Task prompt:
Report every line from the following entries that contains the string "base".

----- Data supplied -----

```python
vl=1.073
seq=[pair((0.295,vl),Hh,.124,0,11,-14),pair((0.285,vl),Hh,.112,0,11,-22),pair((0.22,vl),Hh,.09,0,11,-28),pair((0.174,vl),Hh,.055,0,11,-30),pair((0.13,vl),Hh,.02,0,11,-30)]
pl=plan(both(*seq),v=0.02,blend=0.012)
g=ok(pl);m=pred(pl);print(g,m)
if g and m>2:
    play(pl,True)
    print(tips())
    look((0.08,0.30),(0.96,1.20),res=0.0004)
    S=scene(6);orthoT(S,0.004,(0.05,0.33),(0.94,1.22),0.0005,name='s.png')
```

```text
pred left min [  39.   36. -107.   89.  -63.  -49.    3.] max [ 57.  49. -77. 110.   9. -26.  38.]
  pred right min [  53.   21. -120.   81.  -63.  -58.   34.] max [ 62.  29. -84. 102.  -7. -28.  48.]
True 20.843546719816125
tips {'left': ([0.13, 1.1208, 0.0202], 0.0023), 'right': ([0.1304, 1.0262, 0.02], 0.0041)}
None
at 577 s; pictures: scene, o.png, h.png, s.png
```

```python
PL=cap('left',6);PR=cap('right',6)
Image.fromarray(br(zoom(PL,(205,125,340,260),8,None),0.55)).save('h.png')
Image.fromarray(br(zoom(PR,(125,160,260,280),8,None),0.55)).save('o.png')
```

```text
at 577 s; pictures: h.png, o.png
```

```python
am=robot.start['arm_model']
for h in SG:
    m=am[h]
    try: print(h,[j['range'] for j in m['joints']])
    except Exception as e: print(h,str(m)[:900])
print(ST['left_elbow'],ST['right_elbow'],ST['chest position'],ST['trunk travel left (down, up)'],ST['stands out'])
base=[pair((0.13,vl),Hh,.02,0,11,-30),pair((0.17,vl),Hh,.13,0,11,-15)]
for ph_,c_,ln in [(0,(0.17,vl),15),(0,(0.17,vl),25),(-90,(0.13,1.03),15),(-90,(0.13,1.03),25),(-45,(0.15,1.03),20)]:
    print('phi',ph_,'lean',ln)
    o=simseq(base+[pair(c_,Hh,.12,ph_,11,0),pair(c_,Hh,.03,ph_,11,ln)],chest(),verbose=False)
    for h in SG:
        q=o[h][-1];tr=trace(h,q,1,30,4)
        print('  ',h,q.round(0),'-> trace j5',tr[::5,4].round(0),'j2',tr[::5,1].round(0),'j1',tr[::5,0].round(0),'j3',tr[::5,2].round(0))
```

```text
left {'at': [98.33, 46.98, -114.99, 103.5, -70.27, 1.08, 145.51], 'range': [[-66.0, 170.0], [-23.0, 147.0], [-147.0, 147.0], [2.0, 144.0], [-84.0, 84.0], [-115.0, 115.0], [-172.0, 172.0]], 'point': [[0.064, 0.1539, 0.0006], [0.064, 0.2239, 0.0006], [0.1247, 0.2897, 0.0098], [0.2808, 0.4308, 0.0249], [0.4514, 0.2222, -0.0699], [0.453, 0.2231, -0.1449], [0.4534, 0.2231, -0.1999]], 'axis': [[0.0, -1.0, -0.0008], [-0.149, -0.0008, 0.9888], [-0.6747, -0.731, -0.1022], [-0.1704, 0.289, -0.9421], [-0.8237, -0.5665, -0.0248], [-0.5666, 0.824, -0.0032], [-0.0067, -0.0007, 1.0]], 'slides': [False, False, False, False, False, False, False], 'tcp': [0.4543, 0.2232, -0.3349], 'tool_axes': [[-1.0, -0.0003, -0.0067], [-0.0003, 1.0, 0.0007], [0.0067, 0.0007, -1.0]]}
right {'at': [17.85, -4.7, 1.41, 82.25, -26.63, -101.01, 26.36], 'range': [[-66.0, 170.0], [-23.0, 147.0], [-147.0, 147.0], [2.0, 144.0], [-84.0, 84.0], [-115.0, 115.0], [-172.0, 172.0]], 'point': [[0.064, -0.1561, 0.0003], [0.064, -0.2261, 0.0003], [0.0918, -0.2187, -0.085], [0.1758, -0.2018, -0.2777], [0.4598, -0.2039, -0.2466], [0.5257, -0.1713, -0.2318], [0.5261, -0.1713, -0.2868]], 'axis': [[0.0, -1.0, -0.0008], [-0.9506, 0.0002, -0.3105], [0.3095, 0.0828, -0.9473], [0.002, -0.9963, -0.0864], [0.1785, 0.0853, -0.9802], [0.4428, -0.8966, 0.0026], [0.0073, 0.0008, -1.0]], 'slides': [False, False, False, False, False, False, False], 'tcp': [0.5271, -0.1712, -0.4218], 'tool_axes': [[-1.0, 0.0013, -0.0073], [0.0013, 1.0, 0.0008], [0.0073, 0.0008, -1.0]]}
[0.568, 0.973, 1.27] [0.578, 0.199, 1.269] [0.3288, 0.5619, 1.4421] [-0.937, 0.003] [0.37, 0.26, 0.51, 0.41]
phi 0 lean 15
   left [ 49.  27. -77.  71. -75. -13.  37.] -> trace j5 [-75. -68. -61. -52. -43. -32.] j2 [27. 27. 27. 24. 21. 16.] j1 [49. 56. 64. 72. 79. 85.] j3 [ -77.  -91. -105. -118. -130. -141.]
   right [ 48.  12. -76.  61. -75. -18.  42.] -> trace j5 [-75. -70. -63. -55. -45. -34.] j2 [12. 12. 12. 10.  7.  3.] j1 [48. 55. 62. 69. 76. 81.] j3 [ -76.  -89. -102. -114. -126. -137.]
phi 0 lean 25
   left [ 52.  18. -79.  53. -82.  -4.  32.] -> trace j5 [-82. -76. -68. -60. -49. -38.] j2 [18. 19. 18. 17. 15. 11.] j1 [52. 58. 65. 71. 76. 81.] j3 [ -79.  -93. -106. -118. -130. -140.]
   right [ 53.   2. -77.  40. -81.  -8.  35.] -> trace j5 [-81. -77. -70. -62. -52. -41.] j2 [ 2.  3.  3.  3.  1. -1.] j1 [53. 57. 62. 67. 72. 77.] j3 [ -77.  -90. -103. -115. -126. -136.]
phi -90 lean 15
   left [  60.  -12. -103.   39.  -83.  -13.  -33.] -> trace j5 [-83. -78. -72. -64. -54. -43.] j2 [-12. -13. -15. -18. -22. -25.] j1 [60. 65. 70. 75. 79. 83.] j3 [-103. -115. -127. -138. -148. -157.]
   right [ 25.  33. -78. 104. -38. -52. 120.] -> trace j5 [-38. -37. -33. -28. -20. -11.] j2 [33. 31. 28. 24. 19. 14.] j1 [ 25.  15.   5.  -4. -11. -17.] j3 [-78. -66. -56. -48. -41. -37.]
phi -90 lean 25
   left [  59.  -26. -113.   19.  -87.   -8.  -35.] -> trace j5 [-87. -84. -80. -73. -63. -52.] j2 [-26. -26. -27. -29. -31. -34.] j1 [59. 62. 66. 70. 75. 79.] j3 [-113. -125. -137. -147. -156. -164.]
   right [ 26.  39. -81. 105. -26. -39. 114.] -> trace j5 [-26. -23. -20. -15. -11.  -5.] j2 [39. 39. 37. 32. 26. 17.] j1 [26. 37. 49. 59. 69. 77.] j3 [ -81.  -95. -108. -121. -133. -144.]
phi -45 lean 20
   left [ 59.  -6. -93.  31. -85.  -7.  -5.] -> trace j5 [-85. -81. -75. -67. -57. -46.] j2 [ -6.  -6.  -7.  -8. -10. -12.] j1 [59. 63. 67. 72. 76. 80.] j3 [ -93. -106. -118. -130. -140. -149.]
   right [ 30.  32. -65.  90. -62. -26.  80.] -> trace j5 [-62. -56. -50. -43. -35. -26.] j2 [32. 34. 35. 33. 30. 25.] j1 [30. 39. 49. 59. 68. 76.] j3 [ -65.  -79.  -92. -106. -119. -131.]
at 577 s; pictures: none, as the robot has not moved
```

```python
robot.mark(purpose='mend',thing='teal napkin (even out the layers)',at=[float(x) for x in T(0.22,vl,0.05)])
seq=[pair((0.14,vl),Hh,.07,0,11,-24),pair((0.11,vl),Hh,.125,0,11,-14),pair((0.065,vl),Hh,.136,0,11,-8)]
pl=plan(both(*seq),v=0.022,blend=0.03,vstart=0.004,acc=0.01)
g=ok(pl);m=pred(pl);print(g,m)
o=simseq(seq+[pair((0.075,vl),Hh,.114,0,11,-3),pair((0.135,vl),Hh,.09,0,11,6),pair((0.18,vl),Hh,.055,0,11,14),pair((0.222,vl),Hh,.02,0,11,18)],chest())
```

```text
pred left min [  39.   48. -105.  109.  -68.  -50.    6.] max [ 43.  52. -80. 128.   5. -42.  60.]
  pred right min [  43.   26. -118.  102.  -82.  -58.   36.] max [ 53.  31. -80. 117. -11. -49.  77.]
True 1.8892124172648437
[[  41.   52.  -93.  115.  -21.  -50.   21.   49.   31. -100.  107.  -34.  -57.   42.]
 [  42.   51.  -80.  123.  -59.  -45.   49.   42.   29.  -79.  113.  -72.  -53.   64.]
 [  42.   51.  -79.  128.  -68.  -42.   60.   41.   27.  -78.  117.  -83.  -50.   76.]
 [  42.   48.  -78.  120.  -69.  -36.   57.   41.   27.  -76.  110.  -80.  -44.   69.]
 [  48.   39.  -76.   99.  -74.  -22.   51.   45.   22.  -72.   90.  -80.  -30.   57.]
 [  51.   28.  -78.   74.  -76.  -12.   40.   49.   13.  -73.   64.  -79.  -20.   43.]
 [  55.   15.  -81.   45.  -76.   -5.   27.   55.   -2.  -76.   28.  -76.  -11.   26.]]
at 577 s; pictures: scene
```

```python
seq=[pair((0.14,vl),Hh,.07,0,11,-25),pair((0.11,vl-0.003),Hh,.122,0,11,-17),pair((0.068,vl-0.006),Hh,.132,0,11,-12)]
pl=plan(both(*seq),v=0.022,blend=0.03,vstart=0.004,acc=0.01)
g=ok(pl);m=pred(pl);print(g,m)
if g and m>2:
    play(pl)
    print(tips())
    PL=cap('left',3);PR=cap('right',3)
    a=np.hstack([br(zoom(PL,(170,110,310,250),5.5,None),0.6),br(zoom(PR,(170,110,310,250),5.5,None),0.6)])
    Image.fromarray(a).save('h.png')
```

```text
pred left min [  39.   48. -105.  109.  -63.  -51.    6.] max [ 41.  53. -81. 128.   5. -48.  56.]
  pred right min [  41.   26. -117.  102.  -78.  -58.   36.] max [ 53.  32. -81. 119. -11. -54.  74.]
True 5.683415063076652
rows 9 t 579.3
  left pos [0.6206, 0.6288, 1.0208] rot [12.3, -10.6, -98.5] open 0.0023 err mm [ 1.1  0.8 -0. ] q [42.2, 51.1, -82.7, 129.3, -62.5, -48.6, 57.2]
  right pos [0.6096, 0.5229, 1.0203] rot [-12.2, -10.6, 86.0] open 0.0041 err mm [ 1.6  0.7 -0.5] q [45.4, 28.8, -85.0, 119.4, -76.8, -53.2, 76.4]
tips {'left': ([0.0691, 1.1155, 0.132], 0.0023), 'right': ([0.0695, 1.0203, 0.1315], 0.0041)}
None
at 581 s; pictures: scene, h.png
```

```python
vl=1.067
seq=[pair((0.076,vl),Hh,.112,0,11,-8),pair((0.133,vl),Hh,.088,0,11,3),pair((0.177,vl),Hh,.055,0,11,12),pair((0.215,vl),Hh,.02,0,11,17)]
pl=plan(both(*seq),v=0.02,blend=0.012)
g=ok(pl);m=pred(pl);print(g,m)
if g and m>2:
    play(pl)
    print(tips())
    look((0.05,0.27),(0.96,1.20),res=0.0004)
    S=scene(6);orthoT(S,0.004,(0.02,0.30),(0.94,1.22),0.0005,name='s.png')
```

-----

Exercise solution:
base=[pair((0.13,vl),Hh,.02,0,11,-30),pair((0.17,vl),Hh,.13,0,11,-15)]
    o=simseq(base+[pair(c_,Hh,.12,ph_,11,0),pair(c_,Hh,.03,ph_,11,ln)],chest(),verbose=False)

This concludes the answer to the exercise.